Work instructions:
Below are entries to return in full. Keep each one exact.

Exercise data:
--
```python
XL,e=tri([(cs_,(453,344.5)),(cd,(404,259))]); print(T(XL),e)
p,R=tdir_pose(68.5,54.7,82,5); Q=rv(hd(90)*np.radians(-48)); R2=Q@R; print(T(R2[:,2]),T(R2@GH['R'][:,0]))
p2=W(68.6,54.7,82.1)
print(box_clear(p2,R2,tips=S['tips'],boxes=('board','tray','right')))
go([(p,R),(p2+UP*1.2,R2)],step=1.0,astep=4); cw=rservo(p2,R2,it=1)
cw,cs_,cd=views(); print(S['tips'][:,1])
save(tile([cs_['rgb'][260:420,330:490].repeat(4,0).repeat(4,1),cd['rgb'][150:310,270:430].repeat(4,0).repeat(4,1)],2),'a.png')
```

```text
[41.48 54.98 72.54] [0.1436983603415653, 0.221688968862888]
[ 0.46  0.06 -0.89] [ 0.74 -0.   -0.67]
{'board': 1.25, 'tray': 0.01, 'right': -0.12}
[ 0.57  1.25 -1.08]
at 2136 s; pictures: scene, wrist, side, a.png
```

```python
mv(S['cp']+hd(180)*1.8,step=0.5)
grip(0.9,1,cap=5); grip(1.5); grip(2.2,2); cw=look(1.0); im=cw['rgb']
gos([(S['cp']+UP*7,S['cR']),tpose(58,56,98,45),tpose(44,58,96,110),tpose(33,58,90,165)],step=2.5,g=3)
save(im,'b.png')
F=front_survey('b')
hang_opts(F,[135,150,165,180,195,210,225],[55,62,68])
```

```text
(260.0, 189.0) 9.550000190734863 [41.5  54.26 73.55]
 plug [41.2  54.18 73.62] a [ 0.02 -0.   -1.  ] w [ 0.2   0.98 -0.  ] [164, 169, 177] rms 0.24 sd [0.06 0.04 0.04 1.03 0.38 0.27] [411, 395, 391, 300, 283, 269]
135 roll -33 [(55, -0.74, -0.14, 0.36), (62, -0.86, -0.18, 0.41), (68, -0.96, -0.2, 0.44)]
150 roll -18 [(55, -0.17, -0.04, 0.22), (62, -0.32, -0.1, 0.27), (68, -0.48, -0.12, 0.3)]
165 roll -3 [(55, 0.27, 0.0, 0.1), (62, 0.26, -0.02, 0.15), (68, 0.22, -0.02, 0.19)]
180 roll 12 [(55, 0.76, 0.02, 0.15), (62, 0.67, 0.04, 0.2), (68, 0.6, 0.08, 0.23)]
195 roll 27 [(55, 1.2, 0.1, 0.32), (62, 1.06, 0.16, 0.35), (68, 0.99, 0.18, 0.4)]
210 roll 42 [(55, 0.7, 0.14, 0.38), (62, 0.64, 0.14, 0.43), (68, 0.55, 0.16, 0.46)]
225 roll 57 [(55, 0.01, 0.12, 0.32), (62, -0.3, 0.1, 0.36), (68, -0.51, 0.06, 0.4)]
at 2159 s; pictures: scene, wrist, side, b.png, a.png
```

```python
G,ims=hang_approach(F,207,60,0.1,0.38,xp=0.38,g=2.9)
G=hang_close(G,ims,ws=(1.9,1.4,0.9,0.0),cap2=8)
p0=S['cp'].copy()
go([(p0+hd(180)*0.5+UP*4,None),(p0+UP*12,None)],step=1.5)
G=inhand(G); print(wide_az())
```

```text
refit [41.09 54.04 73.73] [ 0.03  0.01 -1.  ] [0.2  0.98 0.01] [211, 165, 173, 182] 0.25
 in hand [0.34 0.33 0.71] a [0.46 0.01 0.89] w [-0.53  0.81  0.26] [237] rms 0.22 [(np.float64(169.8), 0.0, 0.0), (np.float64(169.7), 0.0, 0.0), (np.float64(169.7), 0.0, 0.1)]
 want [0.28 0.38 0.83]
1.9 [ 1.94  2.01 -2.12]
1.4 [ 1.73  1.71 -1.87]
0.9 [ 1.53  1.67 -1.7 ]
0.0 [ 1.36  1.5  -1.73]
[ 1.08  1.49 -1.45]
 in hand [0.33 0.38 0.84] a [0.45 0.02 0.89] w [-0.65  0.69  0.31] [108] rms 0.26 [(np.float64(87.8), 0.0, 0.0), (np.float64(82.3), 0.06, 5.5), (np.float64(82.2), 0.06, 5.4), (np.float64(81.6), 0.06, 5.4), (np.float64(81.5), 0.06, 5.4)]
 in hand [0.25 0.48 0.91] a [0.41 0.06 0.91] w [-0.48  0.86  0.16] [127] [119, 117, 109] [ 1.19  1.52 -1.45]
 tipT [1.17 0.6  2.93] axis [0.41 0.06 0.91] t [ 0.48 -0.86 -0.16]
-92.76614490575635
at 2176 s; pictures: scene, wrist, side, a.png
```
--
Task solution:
```python
XL,e=tri([(cs_,(453,344.5)),(cd,(404,259))]); print(T(XL),e)
p,R=tdir_pose(68.5,54.7,82,5); Q=rv(hd(90)*np.radians(-48)); R2=Q@R; print(T(R2[:,2]),T(R2@GH['R'][:,0]))
p2=W(68.6,54.7,82.1)
print(box_clear(p2,R2,tips=S['tips'],boxes=('board','tray','right')))
go([(p,R),(p2+UP*1.2,R2)],step=1.0,astep=4); cw=rservo(p2,R2,it=1)
cw,cs_,cd=views(); print(S['tips'][:,1])
save(tile([cs_['rgb'][260:420,330:490].repeat(4,0).repeat(4,1),cd['rgb'][150:310,270:430].repeat(4,0).repeat(4,1)],2),'a.png')
```

```text
[41.48 54.98 72.54] [0.1436983603415653, 0.221688968862888]
[ 0.46  0.06 -0.89] [ 0.74 -0.   -0.67]
{'board': 1.25, 'tray': 0.01, 'right': -0.12}
[ 0.57  1.25 -1.08]
at 2136 s; pictures: scene, wrist, side, a.png
```

```python
mv(S['cp']+hd(180)*1.8,step=0.5)
grip(0.9,1,cap=5); grip(1.5); grip(2.2,2); cw=look(1.0); im=cw['rgb']
gos([(S['cp']+UP*7,S['cR']),tpose(58,56,98,45),tpose(44,58,96,110),tpose(33,58,90,165)],step=2.5,g=3)
save(im,'b.png')
F=front_survey('b')
hang_opts(F,[135,150,165,180,195,210,225],[55,62,68])
```

```text
(260.0, 189.0) 9.550000190734863 [41.5  54.26 73.55]
 plug [41.2  54.18 73.62] a [ 0.02 -0.   -1.  ] w [ 0.2   0.98 -0.  ] [164, 169, 177] rms 0.24 sd [0.06 0.04 0.04 1.03 0.38 0.27] [411, 395, 391, 300, 283, 269]
135 roll -33 [(55, -0.74, -0.14, 0.36), (62, -0.86, -0.18, 0.41), (68, -0.96, -0.2, 0.44)]
150 roll -18 [(55, -0.17, -0.04, 0.22), (62, -0.32, -0.1, 0.27), (68, -0.48, -0.12, 0.3)]
165 roll -3 [(55, 0.27, 0.0, 0.1), (62, 0.26, -0.02, 0.15), (68, 0.22, -0.02, 0.19)]
180 roll 12 [(55, 0.76, 0.02, 0.15), (62, 0.67, 0.04, 0.2), (68, 0.6, 0.08, 0.23)]
195 roll 27 [(55, 1.2, 0.1, 0.32), (62, 1.06, 0.16, 0.35), (68, 0.99, 0.18, 0.4)]
210 roll 42 [(55, 0.7, 0.14, 0.38), (62, 0.64, 0.14, 0.43), (68, 0.55, 0.16, 0.46)]
225 roll 57 [(55, 0.01, 0.12, 0.32), (62, -0.3, 0.1, 0.36), (68, -0.51, 0.06, 0.4)]
at 2159 s; pictures: scene, wrist, side, b.png, a.png
```

```python
G,ims=hang_approach(F,207,60,0.1,0.38,xp=0.38,g=2.9)
G=hang_close(G,ims,ws=(1.9,1.4,0.9,0.0),cap2=8)
p0=S['cp'].copy()
go([(p0+hd(180)*0.5+UP*4,None),(p0+UP*12,None)],step=1.5)
G=inhand(G); print(wide_az())
```

```text
refit [41.09 54.04 73.73] [ 0.03  0.01 -1.  ] [0.2  0.98 0.01] [211, 165, 173, 182] 0.25
 in hand [0.34 0.33 0.71] a [0.46 0.01 0.89] w [-0.53  0.81  0.26] [237] rms 0.22 [(np.float64(169.8), 0.0, 0.0), (np.float64(169.7), 0.0, 0.0), (np.float64(169.7), 0.0, 0.1)]
 want [0.28 0.38 0.83]
1.9 [ 1.94  2.01 -2.12]
1.4 [ 1.73  1.71 -1.87]
0.9 [ 1.53  1.67 -1.7 ]
0.0 [ 1.36  1.5  -1.73]
[ 1.08  1.49 -1.45]
 in hand [0.33 0.38 0.84] a [0.45 0.02 0.89] w [-0.65  0.69  0.31] [108] rms 0.26 [(np.float64(87.8), 0.0, 0.0), (np.float64(82.3), 0.06, 5.5), (np.float64(82.2), 0.06, 5.4), (np.float64(81.6), 0.06, 5.4), (np.float64(81.5), 0.06, 5.4)]
 in hand [0.25 0.48 0.91] a [0.41 0.06 0.91] w [-0.48  0.86  0.16] [127] [119, 117, 109] [ 1.19  1.52 -1.45]
 tipT [1.17 0.6  2.93] axis [0.41 0.06 0.91] t [ 0.48 -0.86 -0.16]
-92.76614490575635
at 2176 s; pictures: scene, wrist, side, a.png
```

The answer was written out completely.